Tchad começou a rir. Aneleh também. Felix ficou vermelho, de seus olhos saía um olhar mortífero. Sua mão agarrou o cabo de seu espadim. Por fim ele deu de ombros, relaxou o punho e sorriu.
- Cinco cobres – ele estendeu as cinco moedas para Aneleh, que as pegou triunfante. Era realmente estranho um duende aceitar ser tapeado assim tão facilmente. Geralmente eles discutiam dias a fio. Esse ao menos tinha senso de humor.
- Aquele centauro ruivo está cravado pela sorte – disse Tchad, rindo ainda – pelo visto ganhou a competição.

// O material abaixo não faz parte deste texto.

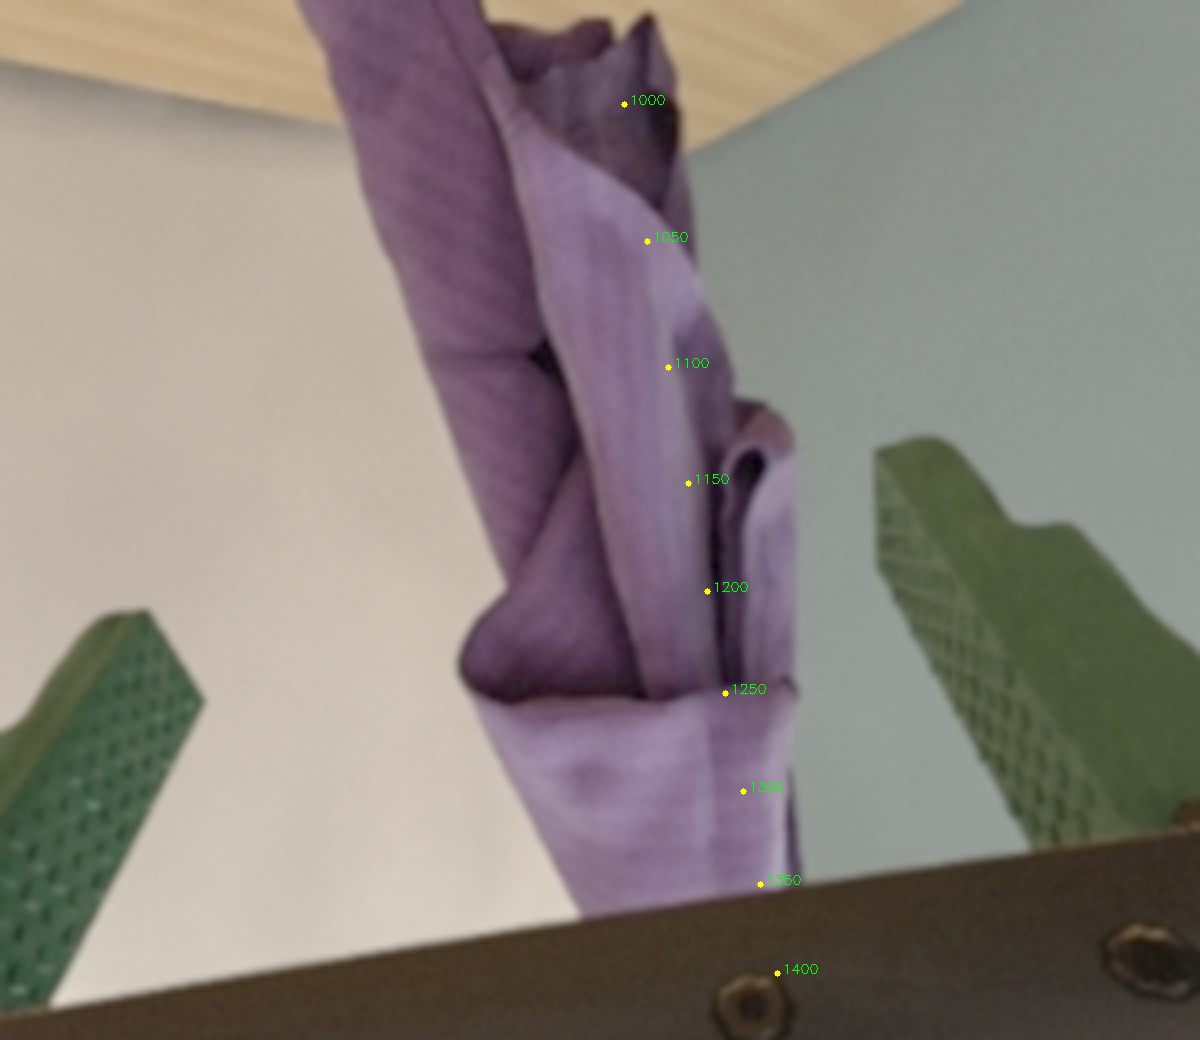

- No entanto é melhor irmos, nossa goiabeira já chamou atenção demais e os pobres coitados querem celebrar a vida em paz. Qwert Poiuy Asdfg. – disse Aneleh
- Para onde?
- Ora, para Elanorel. No anoitecer de amanhã terá um banquete em Elanorel e eu não perco isso por nada nesse mundo. – Aneleh desceu agilmente da árvore e começou a acenar para eles. Eles se entreolharam.
- Vamos? – disse Tchad.
- A elfa falou banquete – disse Felix – isso quer dizer...COMIDA!!!
Os dois desceram apressados da árvore e seguiram Aneleh em direção à estrada que cortava a floresta.
 
CONTINUANDO...

A entrada da floresta de Keltrin era densa e um pouco sombria. As árvores eram altas, com copas espessas que se tocavam, filtrando a passagem do sol escaldante daquela época do ano, antes das nuvens de Aniliz tomarem conta dos céus. No chão, folhas caídas e uma gramínea rala formavam um tapete verde. De um lado para o outro, esquilos pulavam rapidamente, temendo ser pegos por uma raposa de passagem. Ao longe uma revoada de quero-queros alçava vôo, soltando seus pios meio guinchados. Flores silvestres, pequenas e peroladas, apareciam aqui e ali, mas não muitas nem muito próximas umas das outras. Os elfos de Keltrin eram com razão chamados de elfos das folhas. Aneleh parecia camuflada com sua capa verde-amarronzada que ocultava seu arco, sua adaga e sua lira, presos em um cinto trançado. Ela andava suavemente pela estrada de terra, sem deixar rastros. Menos confortável estava Felix, com seu mocassim bicudo, cuja sola, própria para andar silenciosamente por entre telhados e salas escuras, era muito fina para aliviar as pedras pontiagudas que apareciam pelo caminho. Ele se sentia cansado e com fome, e começava a considerar se havia sido realmente uma boa idéia acompanhar a elfa mata adentro. Tchad estava mais bem calçado, com suas sandálias de couro. Fitava o volver do cabelo cacheado de Aneleh, castanho como a terra viva, e que parecia em cada mecha esconder um segredo infindável. Ela era talvez a elfa mais bela que ele já tinha visto, e ele repassava todas as suas fórmulas de cortesia e sedução imaginando qual seria a melhor que ele poderia usar com Aneleh. Ora, pois ele era Tchad, Tchad Trevian, o maior e mais cortês de todos os ladrões de Turia, pelos quais as donzelas suspiravam em seus quartos, esperando arfantes por sua visita. Mais do que roubar suas casas, ele roubava seus corações. Os costumes dos elfos eram diferentes, e provavelmente não era Aneleh uma donzela, portanto ele tinha que ser mais preciso. Podia apostar consigo mesmo que em três dias, talvez dois, ela estaria suspirando em seus braços, numa luxuriosa noite de prazer. E é claro, ele jamais poderia resistir a uma aposta.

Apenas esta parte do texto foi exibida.